In 2007, the Internal Reporting Service (“IRS”) Whistleblower Office was established as part of a series of enhancements made to the existing IRS Informant Program and is found in the Tax Relief and Health Care Act of 2006. The act imported concepts found in the False Claims Act (FCA) in order to better address a 2006 report that detailed rampant, unchecked abuses of the tax system that amounted to trillions of dollars in unpaid taxes. Under the old system there was no incentive for persons with knowledge of tax abuse to blow the whistle, as it would likely destroy ones career with no reward for information that led to a successful recovery of unpaid taxes.

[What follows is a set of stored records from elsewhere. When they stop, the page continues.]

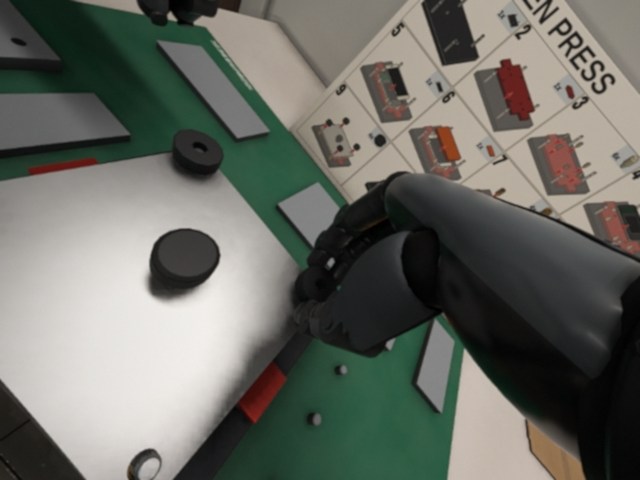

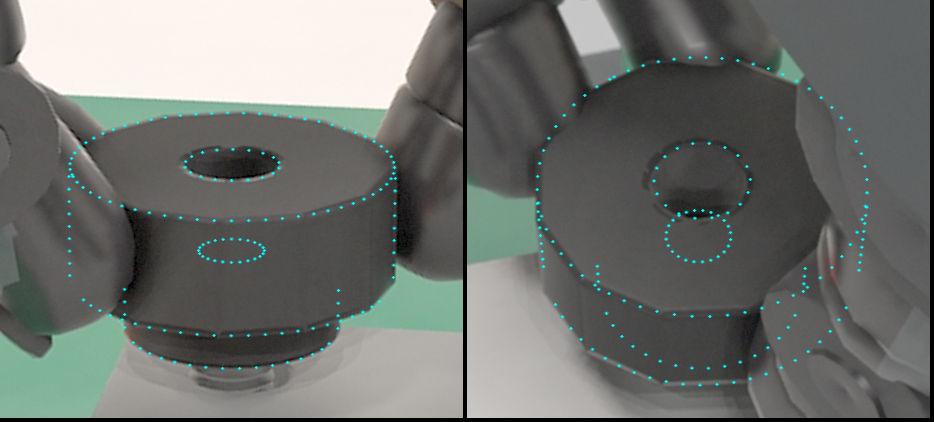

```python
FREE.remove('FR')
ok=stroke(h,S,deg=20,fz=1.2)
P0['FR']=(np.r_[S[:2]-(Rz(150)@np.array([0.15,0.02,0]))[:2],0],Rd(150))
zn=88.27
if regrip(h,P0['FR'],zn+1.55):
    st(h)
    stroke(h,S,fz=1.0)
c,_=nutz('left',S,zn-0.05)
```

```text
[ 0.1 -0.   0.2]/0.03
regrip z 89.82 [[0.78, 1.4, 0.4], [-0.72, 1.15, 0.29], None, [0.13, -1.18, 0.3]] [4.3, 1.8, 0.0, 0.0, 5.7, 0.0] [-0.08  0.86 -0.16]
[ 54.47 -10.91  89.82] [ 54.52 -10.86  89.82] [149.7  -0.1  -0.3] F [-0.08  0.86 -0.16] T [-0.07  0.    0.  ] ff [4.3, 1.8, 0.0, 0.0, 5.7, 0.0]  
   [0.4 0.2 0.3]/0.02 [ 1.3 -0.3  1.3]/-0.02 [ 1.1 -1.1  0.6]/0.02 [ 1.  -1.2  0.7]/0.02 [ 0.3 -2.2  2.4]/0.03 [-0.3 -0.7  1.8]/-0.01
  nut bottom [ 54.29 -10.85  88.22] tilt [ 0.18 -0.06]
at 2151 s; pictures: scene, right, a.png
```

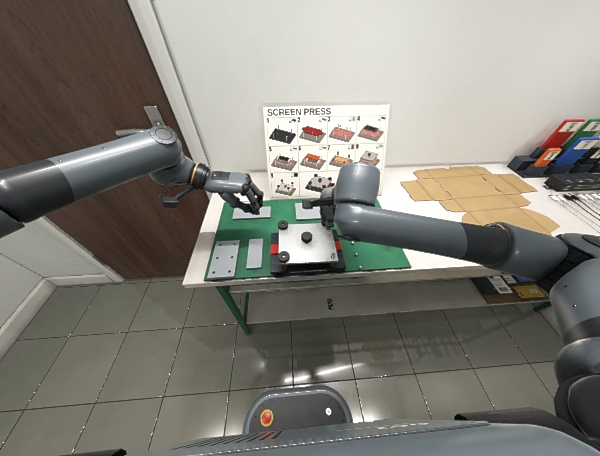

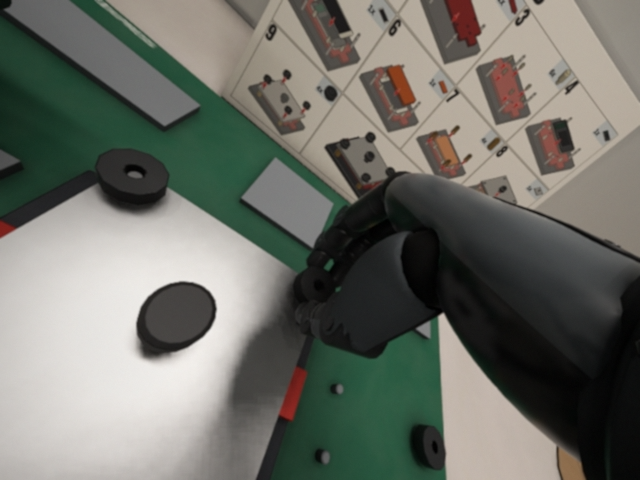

Under the new FCA-inspired IRS Whistleblower system incentives were included to encourage persons with specific and credible evidence of tax fraud to come forward.
The law provides financial rewards to whistleblowers in cases where the potential amount owed to the IRS by a business – any combination of back taxes, penalties, interest and additions to tax – exceeds $2 million. If the potential tax cheat is an individual, their gross income must exceed $200,000. Should the IRS whistleblower’s information lead to an action, the IRS code mandates that the whistleblower be awarded 15-30% of the money it collects from the violator. The percentage is determined by how much was the recovered was based on the whistleblowers’ information. It is worth noting that if the whistleblower planned and/or initiated actions that led to the tax fraud for which they are blowing the whistle, the award may be reduced.
While the FCA inspired it, the IRS Whistleblower Program has some key differences. In IRS whistleblower actions the government must intervene; if the government declines, then the action is over and the whistleblower cannot continue the action. In a False Claims Act lawsuits, the whistleblower can continue if the government chooses not to intervene. Another key difference is that unlike FCA actions, which are filed under seal with a court, IRS whistleblowers file a claim directly to the IRS using a Form 211.